This article from USAToday about the living restrictions on sex offenders points out something most people never think about.
http://www.usatoday.com/news/nation/...st_x.htm?csp=1
In some states, if you have been convicted of a sex crime, you can only live in areas where the state deems appropriate. On top of this, in many states, you have to 'check in' with a department of corrections officer, sometimes for life - even after being released from prison.
Now, of course I am not a advocating any type of pro-sex offenders discussion here nor am I advocating what they have done or been convicted of.
That being said, this is a new trend in the American judicial system which is quite bothering to me, and should be to anyone living there.
In the past, if you commit a crime, you were given a sentence with one of three goals - either to deter, detain, or reform. All sentences in America under the system there are supposed to preform one of those three tasks.
After serving your time, you are considered a 'free' person. These new laws directly challenge that idea. Under these laws any sex related crime automatically becomes a life sentence.
Now once again people will argue that if anyone deserves such differential treatment it is the sex offenders, and personally, I feel they deserve probably more than they get in the way of sentencing, HOWEVER I do feel that under the law anyone who serves their time should be free and clear after their release.
The reason being is the proverbial 'slippery slope' which is encounter in the legal world - which for those not familiar with the term is when a law is passed for one reason, but leads to a whole new set of abuses under the system.
For example now in Nevada - ALL persons with a felony conviction now have to report in like sex offenders and also now have to be authorised to move. It started with sex offenders, now ALL felons, even if your just there for writing bad checks, which is a felony if its over $2000, have a life sentence.

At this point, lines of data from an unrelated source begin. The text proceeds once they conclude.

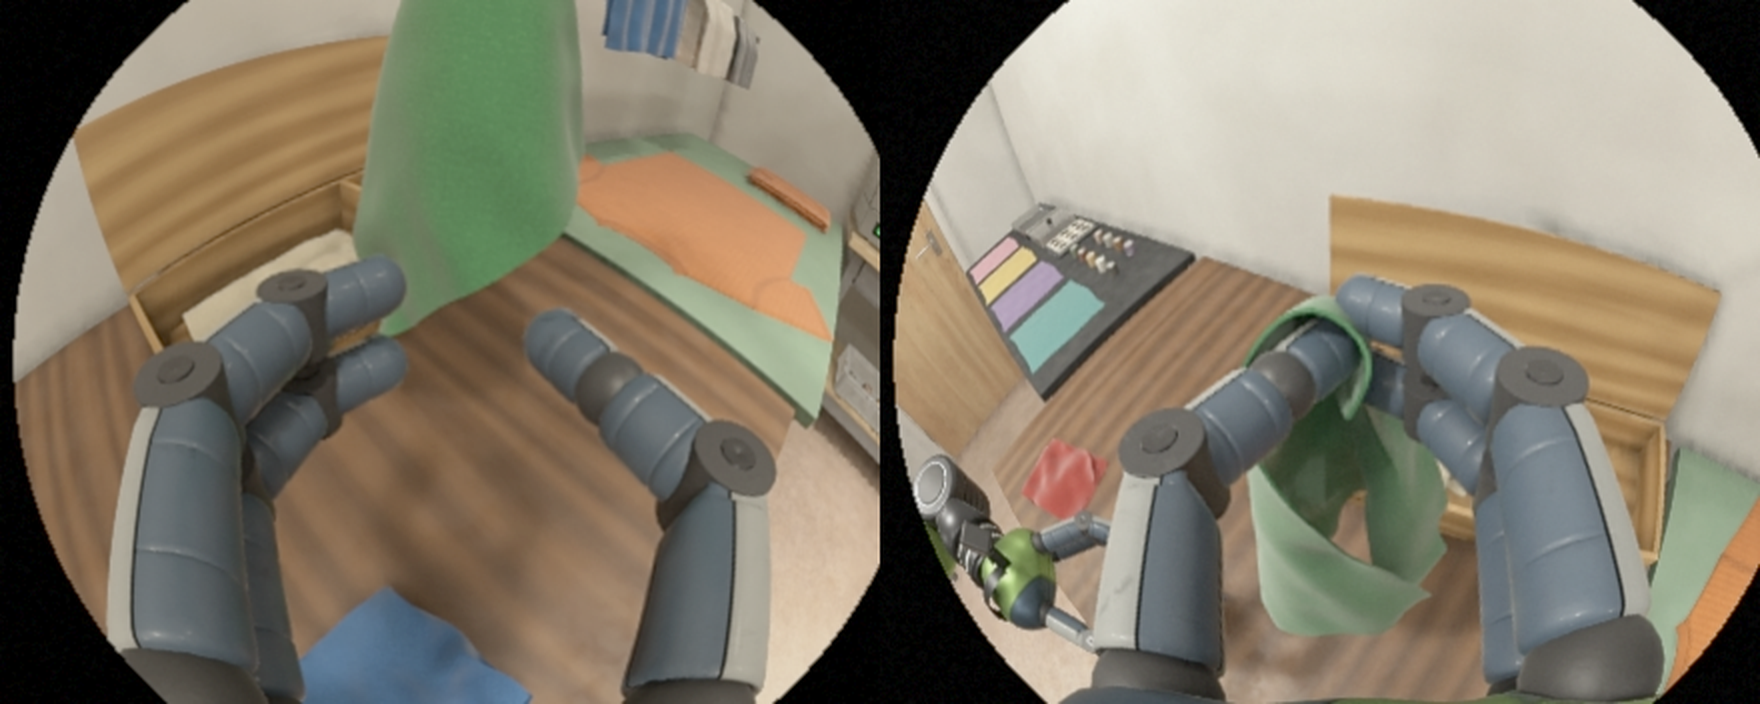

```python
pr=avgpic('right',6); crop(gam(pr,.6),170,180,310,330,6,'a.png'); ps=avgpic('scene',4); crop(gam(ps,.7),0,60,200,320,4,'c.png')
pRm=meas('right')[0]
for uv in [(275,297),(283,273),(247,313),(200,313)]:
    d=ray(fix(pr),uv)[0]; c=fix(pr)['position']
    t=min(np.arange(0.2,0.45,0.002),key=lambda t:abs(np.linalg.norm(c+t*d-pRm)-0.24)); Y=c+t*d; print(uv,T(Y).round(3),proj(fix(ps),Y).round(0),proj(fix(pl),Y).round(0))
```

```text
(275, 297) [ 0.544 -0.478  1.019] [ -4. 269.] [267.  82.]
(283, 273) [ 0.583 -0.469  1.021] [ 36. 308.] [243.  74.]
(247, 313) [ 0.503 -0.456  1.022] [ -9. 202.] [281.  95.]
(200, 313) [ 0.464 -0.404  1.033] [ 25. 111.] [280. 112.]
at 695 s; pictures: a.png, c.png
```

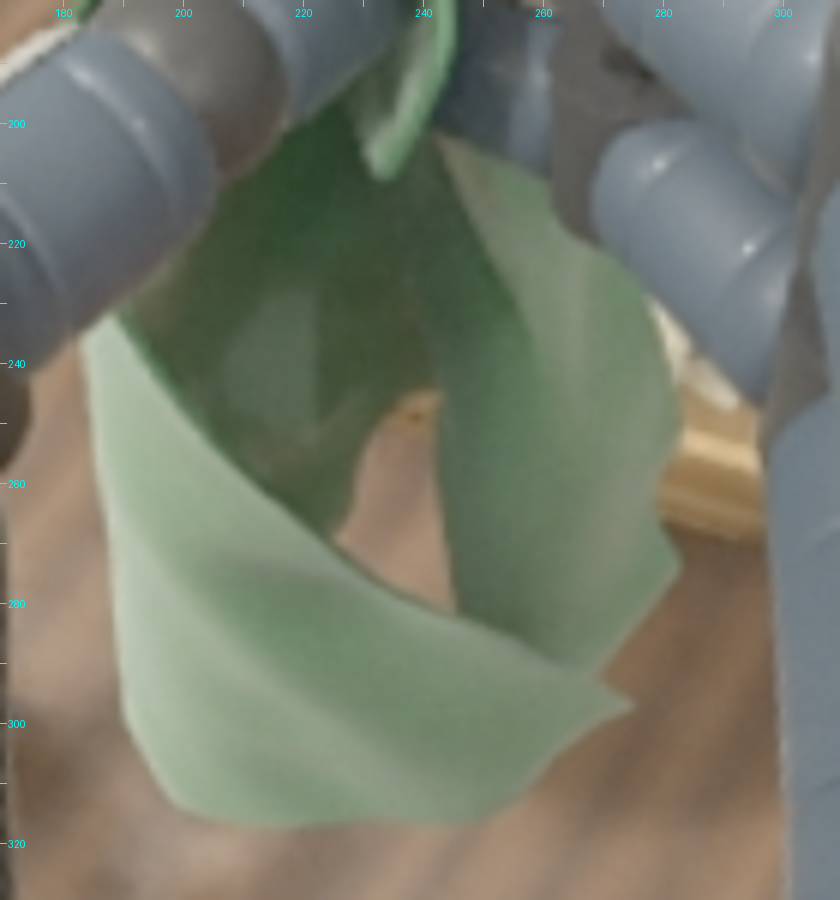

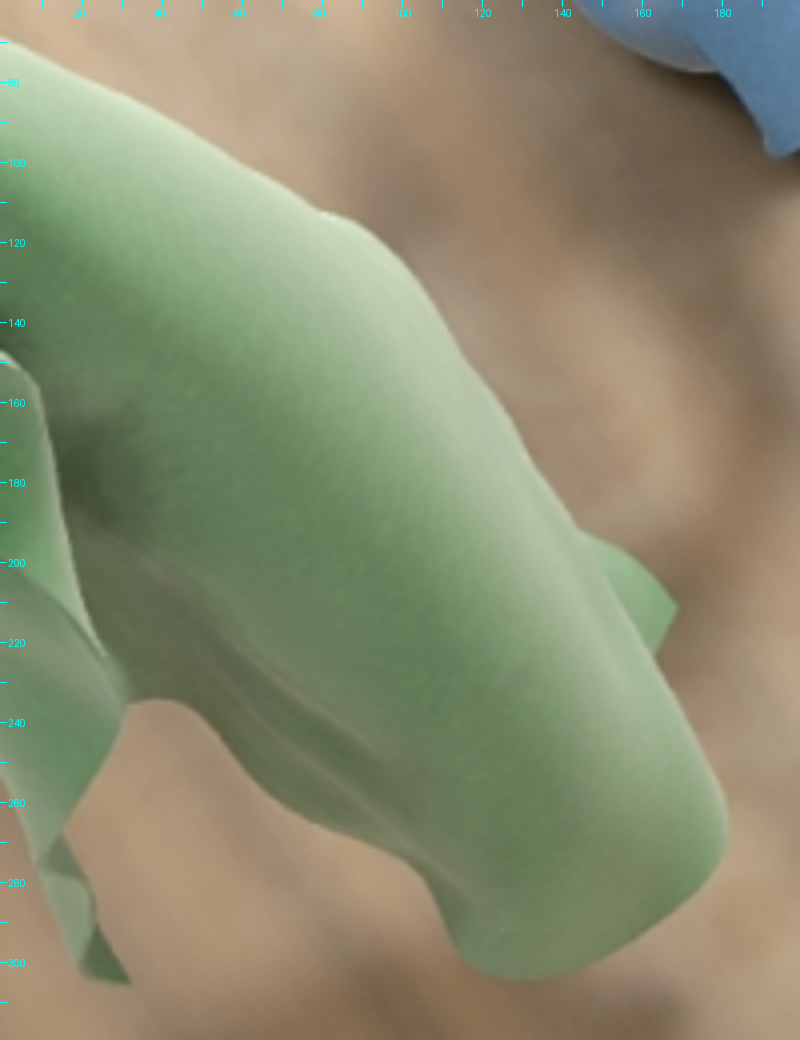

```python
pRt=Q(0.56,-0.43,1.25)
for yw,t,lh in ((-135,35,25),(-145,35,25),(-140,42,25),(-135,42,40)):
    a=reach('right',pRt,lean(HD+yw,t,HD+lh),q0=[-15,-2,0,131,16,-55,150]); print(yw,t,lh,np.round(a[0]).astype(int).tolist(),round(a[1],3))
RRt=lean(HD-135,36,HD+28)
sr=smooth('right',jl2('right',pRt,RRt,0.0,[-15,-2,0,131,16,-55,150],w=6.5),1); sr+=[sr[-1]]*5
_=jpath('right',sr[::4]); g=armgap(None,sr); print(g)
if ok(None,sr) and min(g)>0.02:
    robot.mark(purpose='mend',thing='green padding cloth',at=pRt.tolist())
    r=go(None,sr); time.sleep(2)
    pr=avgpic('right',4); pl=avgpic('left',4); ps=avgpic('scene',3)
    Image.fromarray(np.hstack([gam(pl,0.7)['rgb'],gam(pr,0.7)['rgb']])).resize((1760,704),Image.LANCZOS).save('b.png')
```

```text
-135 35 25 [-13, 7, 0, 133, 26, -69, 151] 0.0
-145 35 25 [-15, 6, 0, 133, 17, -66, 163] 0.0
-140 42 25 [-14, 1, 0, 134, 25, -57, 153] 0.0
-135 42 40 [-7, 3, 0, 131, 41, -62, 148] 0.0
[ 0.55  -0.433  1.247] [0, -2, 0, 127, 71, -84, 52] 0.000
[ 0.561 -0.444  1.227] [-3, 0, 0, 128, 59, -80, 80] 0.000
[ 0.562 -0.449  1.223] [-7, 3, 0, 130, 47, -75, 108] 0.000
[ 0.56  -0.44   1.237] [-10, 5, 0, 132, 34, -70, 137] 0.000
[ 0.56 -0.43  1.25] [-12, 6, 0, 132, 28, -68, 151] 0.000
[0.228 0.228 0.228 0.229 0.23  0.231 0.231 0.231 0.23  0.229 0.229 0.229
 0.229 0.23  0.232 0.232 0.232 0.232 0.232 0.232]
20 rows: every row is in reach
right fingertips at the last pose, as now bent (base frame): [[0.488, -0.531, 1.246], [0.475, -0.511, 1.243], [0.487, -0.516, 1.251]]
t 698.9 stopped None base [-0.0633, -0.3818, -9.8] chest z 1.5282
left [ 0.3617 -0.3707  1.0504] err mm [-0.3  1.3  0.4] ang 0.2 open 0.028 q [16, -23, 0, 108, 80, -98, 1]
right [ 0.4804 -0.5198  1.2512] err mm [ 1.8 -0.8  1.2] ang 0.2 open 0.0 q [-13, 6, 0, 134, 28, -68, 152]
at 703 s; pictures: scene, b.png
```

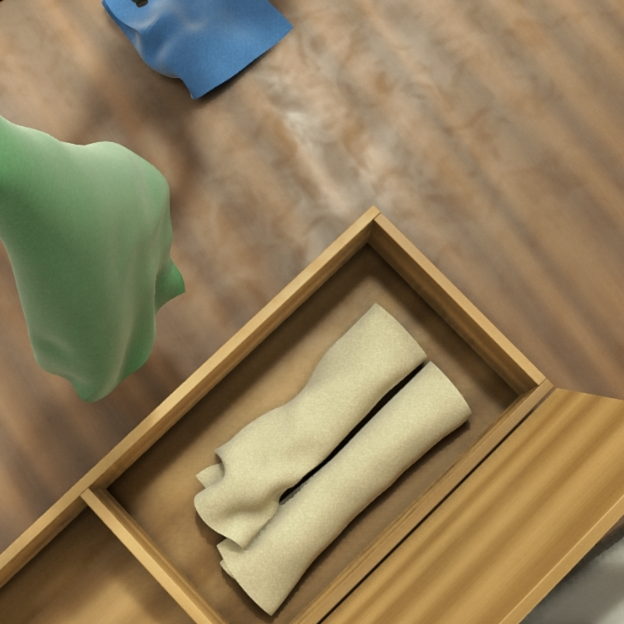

The question I pose is does anyone else feel this is excessive? To treat all convicts the same and make all their sentences life sentences? With 20% of Americans either in prison or having been in prison, doesn't this appear to have a larger impact that one might think? If 20% of the population has to check in with the government on a regular basis, and get permission to move about in the country, where does it stop?
This reminds me once again of the rights of the accused, which is in another thread, so feel free to post about that there, but the same type of events - first the remove all rights for the alleged terrorists, then next they took them from sex offenders, now we see all persons have been stripped of some of the rights promised in the Constitution.
This appears that now, even after convicted, you once again are party to an abusive system stacked against the citizen with more rights being stripped away in the name of security.